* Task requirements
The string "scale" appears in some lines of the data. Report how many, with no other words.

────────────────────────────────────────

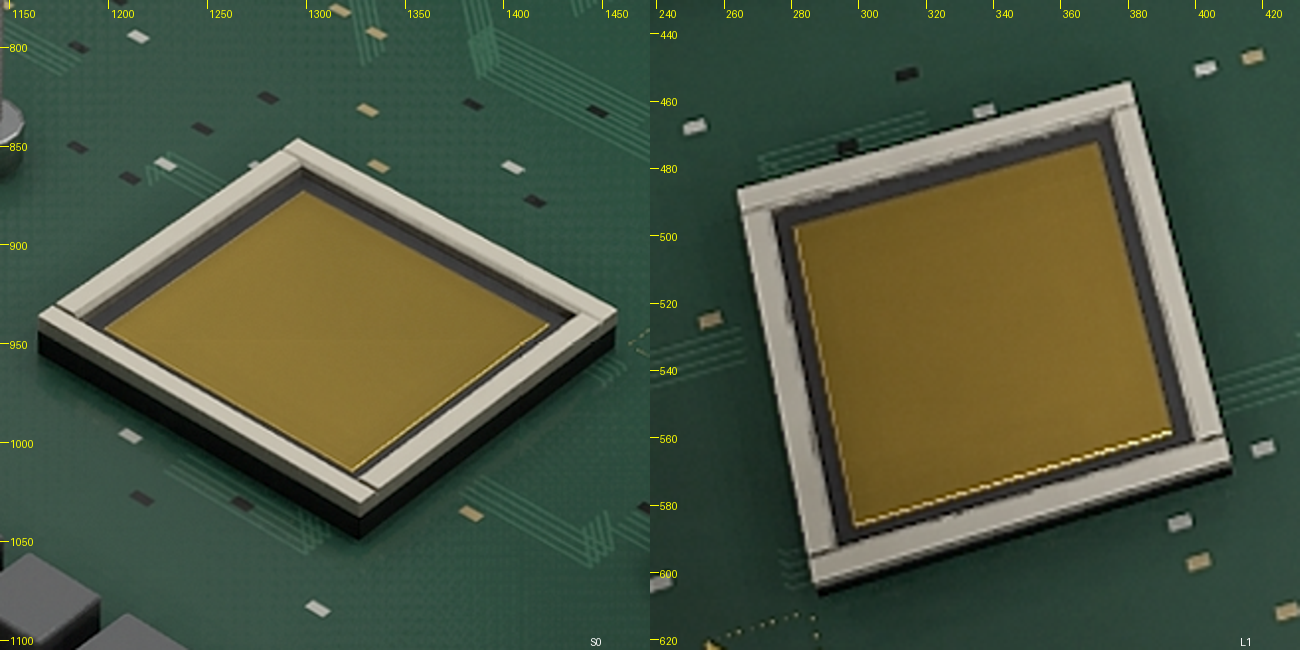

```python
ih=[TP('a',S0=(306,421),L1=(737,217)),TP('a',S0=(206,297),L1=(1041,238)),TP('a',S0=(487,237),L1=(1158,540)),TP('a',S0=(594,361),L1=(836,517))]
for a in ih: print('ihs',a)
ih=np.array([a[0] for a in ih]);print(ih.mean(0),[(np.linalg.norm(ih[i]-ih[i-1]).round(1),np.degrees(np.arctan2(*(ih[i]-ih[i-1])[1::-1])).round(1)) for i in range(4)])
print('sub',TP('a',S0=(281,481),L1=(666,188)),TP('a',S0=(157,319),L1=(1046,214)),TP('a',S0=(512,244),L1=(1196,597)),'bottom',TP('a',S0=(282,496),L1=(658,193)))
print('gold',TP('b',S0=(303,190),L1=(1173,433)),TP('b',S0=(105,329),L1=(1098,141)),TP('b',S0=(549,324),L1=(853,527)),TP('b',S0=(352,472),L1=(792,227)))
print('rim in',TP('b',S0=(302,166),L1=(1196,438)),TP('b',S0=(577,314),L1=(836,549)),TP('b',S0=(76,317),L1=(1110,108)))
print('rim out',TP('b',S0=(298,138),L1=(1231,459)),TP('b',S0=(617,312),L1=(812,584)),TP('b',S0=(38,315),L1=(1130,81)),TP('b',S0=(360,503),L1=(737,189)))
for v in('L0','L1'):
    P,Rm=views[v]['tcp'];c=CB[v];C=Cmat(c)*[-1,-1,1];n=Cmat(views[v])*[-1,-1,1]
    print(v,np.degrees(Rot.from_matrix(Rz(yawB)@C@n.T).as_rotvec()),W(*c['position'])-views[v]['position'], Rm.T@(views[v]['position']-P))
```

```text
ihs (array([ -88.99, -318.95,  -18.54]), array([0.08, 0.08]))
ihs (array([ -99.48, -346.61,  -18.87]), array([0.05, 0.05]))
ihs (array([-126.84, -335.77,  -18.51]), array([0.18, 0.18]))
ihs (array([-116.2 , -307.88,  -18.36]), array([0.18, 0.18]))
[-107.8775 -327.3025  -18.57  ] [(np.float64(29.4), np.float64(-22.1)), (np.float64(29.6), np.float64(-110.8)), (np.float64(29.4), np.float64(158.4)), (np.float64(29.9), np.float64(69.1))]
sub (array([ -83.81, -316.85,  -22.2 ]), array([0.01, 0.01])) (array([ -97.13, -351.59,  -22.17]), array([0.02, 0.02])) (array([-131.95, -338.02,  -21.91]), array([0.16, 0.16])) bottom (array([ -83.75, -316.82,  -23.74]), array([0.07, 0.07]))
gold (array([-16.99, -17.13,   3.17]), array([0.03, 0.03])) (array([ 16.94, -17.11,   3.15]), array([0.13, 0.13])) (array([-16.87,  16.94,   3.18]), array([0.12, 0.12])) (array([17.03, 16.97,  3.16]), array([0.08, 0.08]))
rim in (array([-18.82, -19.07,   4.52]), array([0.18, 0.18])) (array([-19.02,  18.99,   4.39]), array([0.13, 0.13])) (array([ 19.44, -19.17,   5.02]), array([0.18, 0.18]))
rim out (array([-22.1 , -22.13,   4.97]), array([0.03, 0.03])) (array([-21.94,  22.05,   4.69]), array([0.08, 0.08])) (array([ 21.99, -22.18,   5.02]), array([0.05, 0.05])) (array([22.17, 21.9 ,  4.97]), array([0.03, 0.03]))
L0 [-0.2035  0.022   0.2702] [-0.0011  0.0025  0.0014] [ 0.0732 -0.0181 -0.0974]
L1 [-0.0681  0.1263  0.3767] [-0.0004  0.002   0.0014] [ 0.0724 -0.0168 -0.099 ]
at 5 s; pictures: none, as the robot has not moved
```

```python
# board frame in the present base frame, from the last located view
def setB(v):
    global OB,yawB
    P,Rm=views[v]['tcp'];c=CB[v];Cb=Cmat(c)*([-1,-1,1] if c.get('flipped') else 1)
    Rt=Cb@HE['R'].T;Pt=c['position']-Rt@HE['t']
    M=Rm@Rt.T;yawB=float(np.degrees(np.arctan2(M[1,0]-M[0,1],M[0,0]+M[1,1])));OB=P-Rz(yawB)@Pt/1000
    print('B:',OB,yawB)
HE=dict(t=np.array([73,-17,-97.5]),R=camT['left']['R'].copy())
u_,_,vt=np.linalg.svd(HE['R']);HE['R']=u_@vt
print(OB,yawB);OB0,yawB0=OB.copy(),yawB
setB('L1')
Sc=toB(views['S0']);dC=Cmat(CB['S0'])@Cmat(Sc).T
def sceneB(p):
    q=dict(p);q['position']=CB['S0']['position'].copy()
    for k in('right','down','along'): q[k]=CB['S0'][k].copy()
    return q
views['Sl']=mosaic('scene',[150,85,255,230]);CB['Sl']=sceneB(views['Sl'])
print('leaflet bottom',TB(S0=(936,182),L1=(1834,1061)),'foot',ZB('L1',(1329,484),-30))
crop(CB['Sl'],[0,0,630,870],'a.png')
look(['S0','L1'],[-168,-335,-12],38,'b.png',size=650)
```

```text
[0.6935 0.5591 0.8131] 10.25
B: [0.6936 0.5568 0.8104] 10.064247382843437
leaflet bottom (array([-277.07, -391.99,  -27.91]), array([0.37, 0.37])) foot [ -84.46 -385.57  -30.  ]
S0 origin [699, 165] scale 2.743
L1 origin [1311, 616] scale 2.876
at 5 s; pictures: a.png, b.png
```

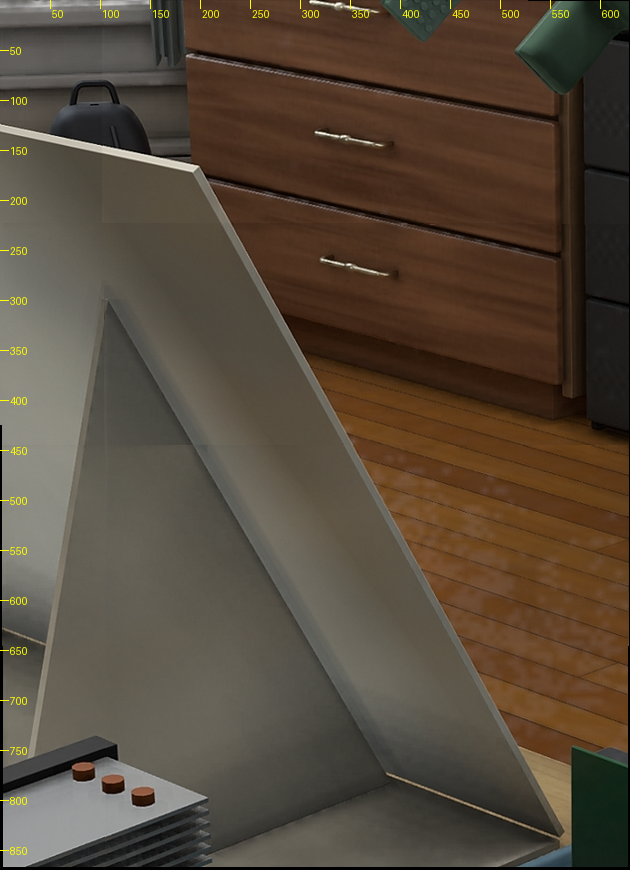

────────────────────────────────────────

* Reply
2